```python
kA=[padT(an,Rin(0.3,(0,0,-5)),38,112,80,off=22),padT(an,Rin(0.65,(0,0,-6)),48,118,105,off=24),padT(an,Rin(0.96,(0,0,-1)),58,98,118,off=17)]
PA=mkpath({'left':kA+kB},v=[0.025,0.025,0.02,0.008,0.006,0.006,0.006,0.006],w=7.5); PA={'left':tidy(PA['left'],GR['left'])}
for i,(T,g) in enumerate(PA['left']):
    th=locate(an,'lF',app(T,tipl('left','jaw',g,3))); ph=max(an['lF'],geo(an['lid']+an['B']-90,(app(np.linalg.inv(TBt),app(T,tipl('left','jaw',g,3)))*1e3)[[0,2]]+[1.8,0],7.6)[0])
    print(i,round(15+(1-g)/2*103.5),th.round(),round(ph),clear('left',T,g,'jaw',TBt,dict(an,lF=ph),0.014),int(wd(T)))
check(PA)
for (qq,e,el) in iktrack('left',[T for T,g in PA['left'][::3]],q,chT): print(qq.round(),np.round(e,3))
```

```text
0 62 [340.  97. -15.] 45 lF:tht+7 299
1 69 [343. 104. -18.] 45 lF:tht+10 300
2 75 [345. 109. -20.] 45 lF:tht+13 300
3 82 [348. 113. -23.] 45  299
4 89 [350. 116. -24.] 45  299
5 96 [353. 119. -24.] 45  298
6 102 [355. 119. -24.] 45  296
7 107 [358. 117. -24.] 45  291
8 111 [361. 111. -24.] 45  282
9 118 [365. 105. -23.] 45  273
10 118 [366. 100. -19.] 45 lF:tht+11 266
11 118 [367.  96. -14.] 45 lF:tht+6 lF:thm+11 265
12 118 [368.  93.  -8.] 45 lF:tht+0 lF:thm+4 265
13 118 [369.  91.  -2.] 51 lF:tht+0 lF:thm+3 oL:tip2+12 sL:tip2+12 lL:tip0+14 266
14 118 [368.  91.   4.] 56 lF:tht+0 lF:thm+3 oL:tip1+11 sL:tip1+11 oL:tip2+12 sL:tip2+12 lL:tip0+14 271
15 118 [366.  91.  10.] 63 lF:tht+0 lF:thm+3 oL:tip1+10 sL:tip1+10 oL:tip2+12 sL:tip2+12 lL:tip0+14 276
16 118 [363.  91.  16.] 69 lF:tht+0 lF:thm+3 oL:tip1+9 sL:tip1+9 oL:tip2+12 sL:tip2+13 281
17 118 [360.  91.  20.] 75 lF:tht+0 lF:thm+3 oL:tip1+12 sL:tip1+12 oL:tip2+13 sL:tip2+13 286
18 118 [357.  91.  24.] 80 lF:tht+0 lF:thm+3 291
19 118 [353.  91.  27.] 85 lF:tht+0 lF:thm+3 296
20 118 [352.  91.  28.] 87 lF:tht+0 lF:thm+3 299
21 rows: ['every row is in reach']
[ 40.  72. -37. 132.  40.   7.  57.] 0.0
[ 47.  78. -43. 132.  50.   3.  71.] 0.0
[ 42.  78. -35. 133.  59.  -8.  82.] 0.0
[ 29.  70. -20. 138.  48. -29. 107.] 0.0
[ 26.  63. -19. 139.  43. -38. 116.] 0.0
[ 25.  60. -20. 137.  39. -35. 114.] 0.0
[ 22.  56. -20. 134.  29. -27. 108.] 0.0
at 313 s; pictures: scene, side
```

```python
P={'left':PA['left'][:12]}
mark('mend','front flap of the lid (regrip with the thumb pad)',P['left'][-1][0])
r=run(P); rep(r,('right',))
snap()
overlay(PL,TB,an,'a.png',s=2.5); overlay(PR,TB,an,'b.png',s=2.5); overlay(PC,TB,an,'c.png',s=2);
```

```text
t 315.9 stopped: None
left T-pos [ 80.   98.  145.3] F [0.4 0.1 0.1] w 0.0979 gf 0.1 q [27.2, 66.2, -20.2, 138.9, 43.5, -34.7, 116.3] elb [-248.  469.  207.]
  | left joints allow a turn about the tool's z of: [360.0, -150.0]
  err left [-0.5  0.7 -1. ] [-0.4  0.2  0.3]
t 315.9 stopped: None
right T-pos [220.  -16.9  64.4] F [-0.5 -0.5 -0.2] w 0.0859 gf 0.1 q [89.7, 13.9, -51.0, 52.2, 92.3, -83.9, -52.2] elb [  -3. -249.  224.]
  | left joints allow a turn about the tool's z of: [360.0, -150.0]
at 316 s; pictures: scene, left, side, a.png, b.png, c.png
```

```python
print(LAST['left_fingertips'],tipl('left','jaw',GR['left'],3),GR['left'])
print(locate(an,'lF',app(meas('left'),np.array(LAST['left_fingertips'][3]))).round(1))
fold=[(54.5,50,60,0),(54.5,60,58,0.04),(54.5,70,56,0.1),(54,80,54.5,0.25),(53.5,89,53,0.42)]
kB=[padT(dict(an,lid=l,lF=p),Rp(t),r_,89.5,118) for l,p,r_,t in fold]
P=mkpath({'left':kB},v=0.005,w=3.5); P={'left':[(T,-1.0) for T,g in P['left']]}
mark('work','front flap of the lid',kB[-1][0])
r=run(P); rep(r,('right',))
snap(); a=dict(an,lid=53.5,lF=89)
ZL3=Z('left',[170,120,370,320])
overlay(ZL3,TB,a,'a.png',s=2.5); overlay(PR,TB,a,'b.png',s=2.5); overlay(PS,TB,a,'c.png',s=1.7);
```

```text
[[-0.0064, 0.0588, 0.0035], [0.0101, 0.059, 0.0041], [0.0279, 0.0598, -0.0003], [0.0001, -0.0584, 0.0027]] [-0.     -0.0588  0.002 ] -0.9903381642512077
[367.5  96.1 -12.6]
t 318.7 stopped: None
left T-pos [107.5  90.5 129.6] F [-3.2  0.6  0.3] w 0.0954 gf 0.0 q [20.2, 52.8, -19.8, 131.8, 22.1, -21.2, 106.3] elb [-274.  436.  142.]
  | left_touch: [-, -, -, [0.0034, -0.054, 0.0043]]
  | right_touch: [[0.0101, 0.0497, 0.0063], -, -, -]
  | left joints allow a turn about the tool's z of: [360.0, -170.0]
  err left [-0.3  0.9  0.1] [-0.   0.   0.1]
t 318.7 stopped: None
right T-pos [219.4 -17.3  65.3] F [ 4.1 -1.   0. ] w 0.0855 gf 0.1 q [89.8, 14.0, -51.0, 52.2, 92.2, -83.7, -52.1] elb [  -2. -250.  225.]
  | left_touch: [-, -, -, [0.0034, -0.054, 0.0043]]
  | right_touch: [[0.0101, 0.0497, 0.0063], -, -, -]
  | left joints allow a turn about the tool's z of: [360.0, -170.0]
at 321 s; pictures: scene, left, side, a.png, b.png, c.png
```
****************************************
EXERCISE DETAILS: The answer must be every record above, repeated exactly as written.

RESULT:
```python
kA=[padT(an,Rin(0.3,(0,0,-5)),38,112,80,off=22),padT(an,Rin(0.65,(0,0,-6)),48,118,105,off=24),padT(an,Rin(0.96,(0,0,-1)),58,98,118,off=17)]
PA=mkpath({'left':kA+kB},v=[0.025,0.025,0.02,0.008,0.006,0.006,0.006,0.006],w=7.5); PA={'left':tidy(PA['left'],GR['left'])}
for i,(T,g) in enumerate(PA['left']):
    th=locate(an,'lF',app(T,tipl('left','jaw',g,3))); ph=max(an['lF'],geo(an['lid']+an['B']-90,(app(np.linalg.inv(TBt),app(T,tipl('left','jaw',g,3)))*1e3)[[0,2]]+[1.8,0],7.6)[0])
    print(i,round(15+(1-g)/2*103.5),th.round(),round(ph),clear('left',T,g,'jaw',TBt,dict(an,lF=ph),0.014),int(wd(T)))
check(PA)
for (qq,e,el) in iktrack('left',[T for T,g in PA['left'][::3]],q,chT): print(qq.round(),np.round(e,3))
```

```text
0 62 [340.  97. -15.] 45 lF:tht+7 299
1 69 [343. 104. -18.] 45 lF:tht+10 300
2 75 [345. 109. -20.] 45 lF:tht+13 300
3 82 [348. 113. -23.] 45  299
4 89 [350. 116. -24.] 45  299
5 96 [353. 119. -24.] 45  298
6 102 [355. 119. -24.] 45  296
7 107 [358. 117. -24.] 45  291
8 111 [361. 111. -24.] 45  282
9 118 [365. 105. -23.] 45  273
10 118 [366. 100. -19.] 45 lF:tht+11 266
11 118 [367.  96. -14.] 45 lF:tht+6 lF:thm+11 265
12 118 [368.  93.  -8.] 45 lF:tht+0 lF:thm+4 265
13 118 [369.  91.  -2.] 51 lF:tht+0 lF:thm+3 oL:tip2+12 sL:tip2+12 lL:tip0+14 266
14 118 [368.  91.   4.] 56 lF:tht+0 lF:thm+3 oL:tip1+11 sL:tip1+11 oL:tip2+12 sL:tip2+12 lL:tip0+14 271
15 118 [366.  91.  10.] 63 lF:tht+0 lF:thm+3 oL:tip1+10 sL:tip1+10 oL:tip2+12 sL:tip2+12 lL:tip0+14 276
16 118 [363.  91.  16.] 69 lF:tht+0 lF:thm+3 oL:tip1+9 sL:tip1+9 oL:tip2+12 sL:tip2+13 281
17 118 [360.  91.  20.] 75 lF:tht+0 lF:thm+3 oL:tip1+12 sL:tip1+12 oL:tip2+13 sL:tip2+13 286
18 118 [357.  91.  24.] 80 lF:tht+0 lF:thm+3 291
19 118 [353.  91.  27.] 85 lF:tht+0 lF:thm+3 296
20 118 [352.  91.  28.] 87 lF:tht+0 lF:thm+3 299
21 rows: ['every row is in reach']
[ 40.  72. -37. 132.  40.   7.  57.] 0.0
[ 47.  78. -43. 132.  50.   3.  71.] 0.0
[ 42.  78. -35. 133.  59.  -8.  82.] 0.0
[ 29.  70. -20. 138.  48. -29. 107.] 0.0
[ 26.  63. -19. 139.  43. -38. 116.] 0.0
[ 25.  60. -20. 137.  39. -35. 114.] 0.0
[ 22.  56. -20. 134.  29. -27. 108.] 0.0
at 313 s; pictures: scene, side
```

```python
P={'left':PA['left'][:12]}
mark('mend','front flap of the lid (regrip with the thumb pad)',P['left'][-1][0])
r=run(P); rep(r,('right',))
snap()
overlay(PL,TB,an,'a.png',s=2.5); overlay(PR,TB,an,'b.png',s=2.5); overlay(PC,TB,an,'c.png',s=2);
```

```text
t 315.9 stopped: None
left T-pos [ 80.   98.  145.3] F [0.4 0.1 0.1] w 0.0979 gf 0.1 q [27.2, 66.2, -20.2, 138.9, 43.5, -34.7, 116.3] elb [-248.  469.  207.]
  | left joints allow a turn about the tool's z of: [360.0, -150.0]
  err left [-0.5  0.7 -1. ] [-0.4  0.2  0.3]
t 315.9 stopped: None
right T-pos [220.  -16.9  64.4] F [-0.5 -0.5 -0.2] w 0.0859 gf 0.1 q [89.7, 13.9, -51.0, 52.2, 92.3, -83.9, -52.2] elb [  -3. -249.  224.]
  | left joints allow a turn about the tool's z of: [360.0, -150.0]
at 316 s; pictures: scene, left, side, a.png, b.png, c.png
```

```python
print(LAST['left_fingertips'],tipl('left','jaw',GR['left'],3),GR['left'])
print(locate(an,'lF',app(meas('left'),np.array(LAST['left_fingertips'][3]))).round(1))
fold=[(54.5,50,60,0),(54.5,60,58,0.04),(54.5,70,56,0.1),(54,80,54.5,0.25),(53.5,89,53,0.42)]
kB=[padT(dict(an,lid=l,lF=p),Rp(t),r_,89.5,118) for l,p,r_,t in fold]
P=mkpath({'left':kB},v=0.005,w=3.5); P={'left':[(T,-1.0) for T,g in P['left']]}
mark('work','front flap of the lid',kB[-1][0])
r=run(P); rep(r,('right',))
snap(); a=dict(an,lid=53.5,lF=89)
ZL3=Z('left',[170,120,370,320])
overlay(ZL3,TB,a,'a.png',s=2.5); overlay(PR,TB,a,'b.png',s=2.5); overlay(PS,TB,a,'c.png',s=1.7);
```

```text
[[-0.0064, 0.0588, 0.0035], [0.0101, 0.059, 0.0041], [0.0279, 0.0598, -0.0003], [0.0001, -0.0584, 0.0027]] [-0.     -0.0588  0.002 ] -0.9903381642512077
[367.5  96.1 -12.6]
t 318.7 stopped: None
left T-pos [107.5  90.5 129.6] F [-3.2  0.6  0.3] w 0.0954 gf 0.0 q [20.2, 52.8, -19.8, 131.8, 22.1, -21.2, 106.3] elb [-274.  436.  142.]
  | left_touch: [-, -, -, [0.0034, -0.054, 0.0043]]
  | right_touch: [[0.0101, 0.0497, 0.0063], -, -, -]
  | left joints allow a turn about the tool's z of: [360.0, -170.0]
  err left [-0.3  0.9  0.1] [-0.   0.   0.1]
t 318.7 stopped: None
right T-pos [219.4 -17.3  65.3] F [ 4.1 -1.   0. ] w 0.0855 gf 0.1 q [89.8, 14.0, -51.0, 52.2, 92.2, -83.7, -52.1] elb [  -2. -250.  225.]
  | left_touch: [-, -, -, [0.0034, -0.054, 0.0043]]
  | right_touch: [[0.0101, 0.0497, 0.0063], -, -, -]
  | left joints allow a turn about the tool's z of: [360.0, -170.0]
at 321 s; pictures: scene, left, side, a.png, b.png, c.png
```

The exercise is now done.